Here’s an article that summarizes a lot Canadian Dividend ETFs. ETFs include:

  • S&P/TSX Canadian Dividend Lords Index Fund (CDZ) (MER: 0.67%)
  • Dow Jones Canada Select Dividend Index Fund (XDV) (MER: 0.56%)
  • FTSE Canadian High Dividend Yield Index ETF (VDY) (MER: 0.22%)
  • BMO Canadian Dividend ETF (ZDV) (MER: 0.39%)

Since that article, PowerShares has released a very attractive dividend ETF — trading symbol PDC. It tracks the NASDAQ Select Canadian Dividend Index, and charges an MER of 0.50%. What I like about this ETF is that it has less exposure to financials than others and includes exposure to real estate through real estate investment trusts (REITs).

If you want to go the route of ETFs, I highly recommend you visit their respective websites to see the sector exposure you are getting. Most of them have very little real estate exposure, so you can add a REIT or two depending on your current real estate exposure.

Find the best free ETF brokers in Canada

Check out our comprehensive Canadian broker analysis

Real Estate Investment Trusts (REITs)

I have written about REITs In the past and have had some big Canadian names in my TFSA for quite some time. Although REITs typically have higher than average distribution yields, they do not seem to increase annual dividends. The exception is Canadian Real Estate Investment Trust (REF.UN) which has a respectable 15 years.

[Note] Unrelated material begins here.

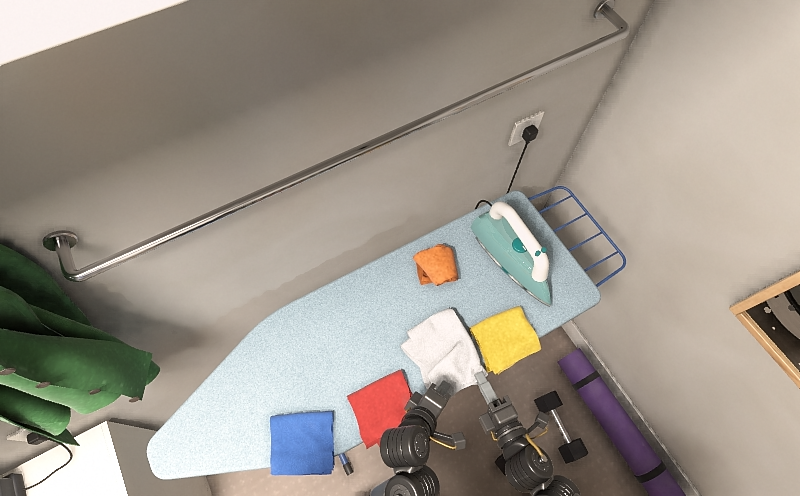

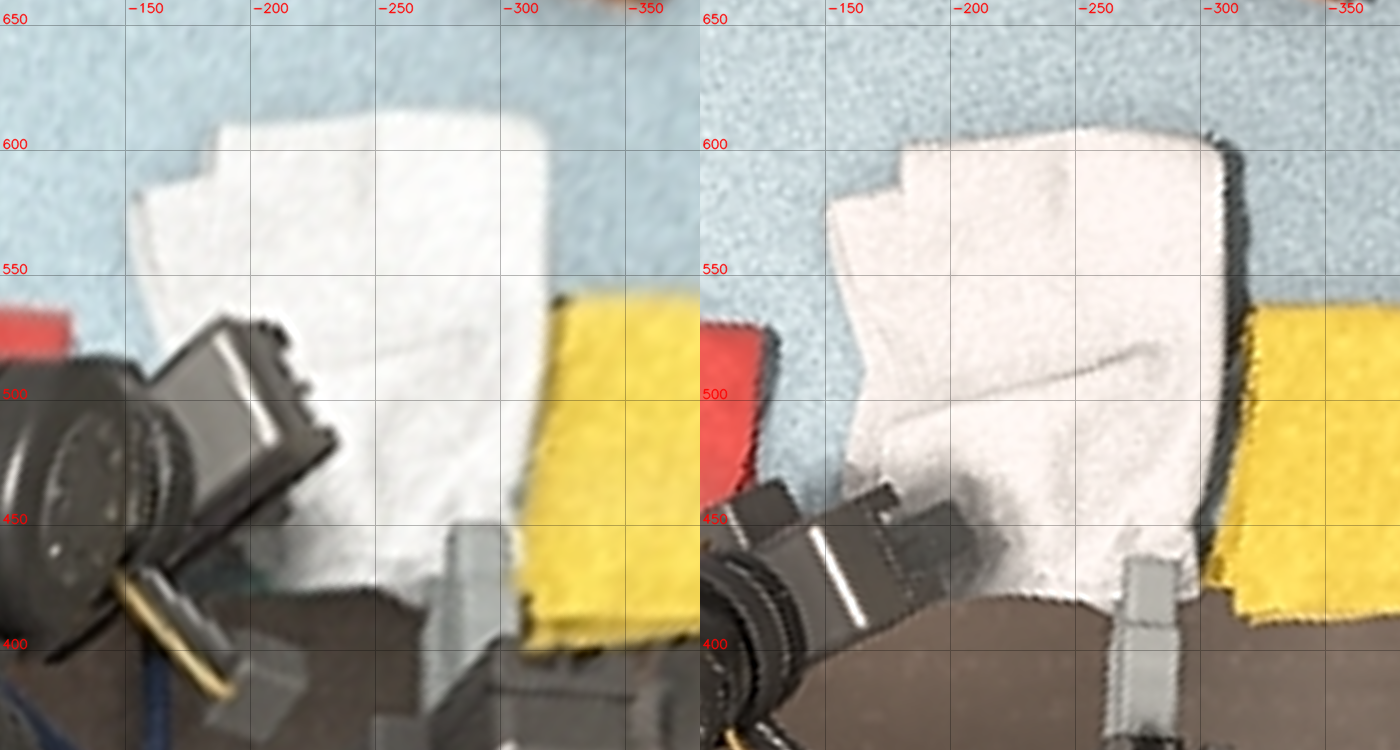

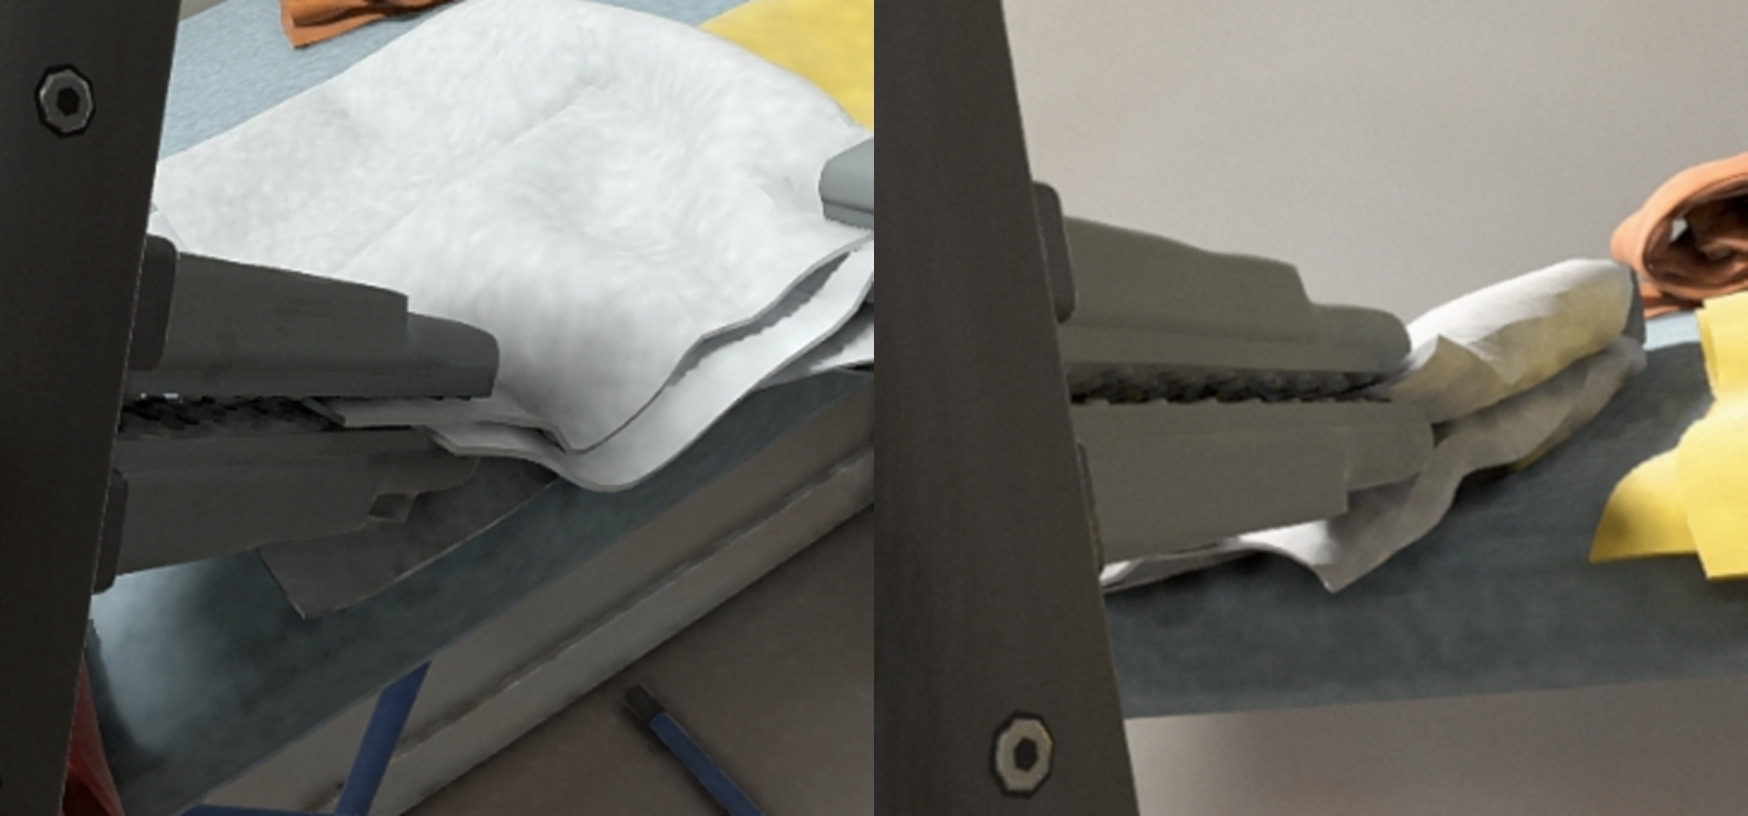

Instead of choosing individual REITs, you may want to use a REIT ETF instead. Some of the available options include:

  • iShares S&P/TSX Closed-End REIT Index ETF (XRE) (MER: 0.61%)
  • FTSE Canadian Capped REIT Index ETF (VRE) (MER: 0.39%)
  • BMO Equal Weight REITs Index ETF (to tear) (MER: 0.61%)

However, to me, these REITs charge a little for very few holdings. For example, 16 holdings in XRE is not as good as 19 holdings in VRE/ZRE. The top 10 holdings of each of these ETFs account for 75% of the total ETF holdings.

Personally, I prefer to pay 0% MER and gain semi-close tracking of the REIT index by owning the top 5 holdings – REI.UN; HR.UN; CAR.UN; SRU.UN; AND, REF.UN. Holding these positions will give you 55% of the REIT index.

You can also read my comparison between Owning individual REITs and REIT ETFs Before making your choice.

Starting a Dividend Portfolio – Frequently Asked Questions

Building a Canadian Dividend Portfolio for Income

You also have a summary of how I pick dividend stocks and a list of current favorites by sector. This will give you a general idea of ​​where to start when looking for quality dividend names in Canada and some positions in the US. As another disclaimer, many of the posts mentioned in this article are my own.